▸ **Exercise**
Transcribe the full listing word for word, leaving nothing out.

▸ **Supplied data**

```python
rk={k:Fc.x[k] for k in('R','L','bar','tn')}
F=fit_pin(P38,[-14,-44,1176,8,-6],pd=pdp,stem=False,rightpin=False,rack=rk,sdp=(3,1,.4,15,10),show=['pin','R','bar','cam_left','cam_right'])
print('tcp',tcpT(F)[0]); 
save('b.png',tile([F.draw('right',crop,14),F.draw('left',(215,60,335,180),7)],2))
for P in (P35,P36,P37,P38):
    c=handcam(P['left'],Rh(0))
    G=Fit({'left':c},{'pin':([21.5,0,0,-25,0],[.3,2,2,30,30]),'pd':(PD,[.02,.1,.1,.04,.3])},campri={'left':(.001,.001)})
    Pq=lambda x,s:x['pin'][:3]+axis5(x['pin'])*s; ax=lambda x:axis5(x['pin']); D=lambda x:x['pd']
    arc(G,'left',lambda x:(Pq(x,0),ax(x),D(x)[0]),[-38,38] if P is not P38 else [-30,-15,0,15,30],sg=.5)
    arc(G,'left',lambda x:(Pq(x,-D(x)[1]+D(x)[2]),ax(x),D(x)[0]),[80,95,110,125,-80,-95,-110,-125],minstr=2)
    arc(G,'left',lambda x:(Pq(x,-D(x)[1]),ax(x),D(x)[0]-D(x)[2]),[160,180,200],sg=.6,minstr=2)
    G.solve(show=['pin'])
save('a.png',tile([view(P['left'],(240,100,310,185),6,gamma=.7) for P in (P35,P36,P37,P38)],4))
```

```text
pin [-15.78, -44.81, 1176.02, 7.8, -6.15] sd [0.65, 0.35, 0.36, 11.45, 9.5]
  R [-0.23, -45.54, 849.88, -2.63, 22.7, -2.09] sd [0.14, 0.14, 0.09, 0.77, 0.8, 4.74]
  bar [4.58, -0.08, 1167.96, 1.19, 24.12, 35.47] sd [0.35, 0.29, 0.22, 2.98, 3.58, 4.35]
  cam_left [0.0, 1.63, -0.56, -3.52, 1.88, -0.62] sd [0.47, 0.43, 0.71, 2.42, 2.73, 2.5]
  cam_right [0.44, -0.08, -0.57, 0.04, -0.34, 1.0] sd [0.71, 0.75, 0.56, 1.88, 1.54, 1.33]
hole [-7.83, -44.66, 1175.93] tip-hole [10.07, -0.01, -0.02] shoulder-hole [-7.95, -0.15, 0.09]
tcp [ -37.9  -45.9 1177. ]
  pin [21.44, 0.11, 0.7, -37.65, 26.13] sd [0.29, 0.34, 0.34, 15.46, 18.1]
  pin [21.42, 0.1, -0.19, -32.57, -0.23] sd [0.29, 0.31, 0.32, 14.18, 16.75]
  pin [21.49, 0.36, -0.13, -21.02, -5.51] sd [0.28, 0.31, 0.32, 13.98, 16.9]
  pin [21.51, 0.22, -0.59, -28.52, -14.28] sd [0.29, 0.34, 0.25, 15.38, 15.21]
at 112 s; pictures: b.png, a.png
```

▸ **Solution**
```python
rk={k:Fc.x[k] for k in('R','L','bar','tn')}
F=fit_pin(P38,[-14,-44,1176,8,-6],pd=pdp,stem=False,rightpin=False,rack=rk,sdp=(3,1,.4,15,10),show=['pin','R','bar','cam_left','cam_right'])
print('tcp',tcpT(F)[0]); 
save('b.png',tile([F.draw('right',crop,14),F.draw('left',(215,60,335,180),7)],2))
for P in (P35,P36,P37,P38):
    c=handcam(P['left'],Rh(0))
    G=Fit({'left':c},{'pin':([21.5,0,0,-25,0],[.3,2,2,30,30]),'pd':(PD,[.02,.1,.1,.04,.3])},campri={'left':(.001,.001)})
    Pq=lambda x,s:x['pin'][:3]+axis5(x['pin'])*s; ax=lambda x:axis5(x['pin']); D=lambda x:x['pd']
    arc(G,'left',lambda x:(Pq(x,0),ax(x),D(x)[0]),[-38,38] if P is not P38 else [-30,-15,0,15,30],sg=.5)
    arc(G,'left',lambda x:(Pq(x,-D(x)[1]+D(x)[2]),ax(x),D(x)[0]),[80,95,110,125,-80,-95,-110,-125],minstr=2)
    arc(G,'left',lambda x:(Pq(x,-D(x)[1]),ax(x),D(x)[0]-D(x)[2]),[160,180,200],sg=.6,minstr=2)
    G.solve(show=['pin'])
save('a.png',tile([view(P['left'],(240,100,310,185),6,gamma=.7) for P in (P35,P36,P37,P38)],4))
```

```text
pin [-15.78, -44.81, 1176.02, 7.8, -6.15] sd [0.65, 0.35, 0.36, 11.45, 9.5]
  R [-0.23, -45.54, 849.88, -2.63, 22.7, -2.09] sd [0.14, 0.14, 0.09, 0.77, 0.8, 4.74]
  bar [4.58, -0.08, 1167.96, 1.19, 24.12, 35.47] sd [0.35, 0.29, 0.22, 2.98, 3.58, 4.35]
  cam_left [0.0, 1.63, -0.56, -3.52, 1.88, -0.62] sd [0.47, 0.43, 0.71, 2.42, 2.73, 2.5]
  cam_right [0.44, -0.08, -0.57, 0.04, -0.34, 1.0] sd [0.71, 0.75, 0.56, 1.88, 1.54, 1.33]
hole [-7.83, -44.66, 1175.93] tip-hole [10.07, -0.01, -0.02] shoulder-hole [-7.95, -0.15, 0.09]
tcp [ -37.9  -45.9 1177. ]
  pin [21.44, 0.11, 0.7, -37.65, 26.13] sd [0.29, 0.34, 0.34, 15.46, 18.1]
  pin [21.42, 0.1, -0.19, -32.57, -0.23] sd [0.29, 0.31, 0.32, 14.18, 16.75]
  pin [21.49, 0.36, -0.13, -21.02, -5.51] sd [0.28, 0.31, 0.32, 13.98, 16.9]
  pin [21.51, 0.22, -0.59, -28.52, -14.28] sd [0.29, 0.34, 0.25, 15.38, 15.21]
at 112 s; pictures: b.png, a.png
```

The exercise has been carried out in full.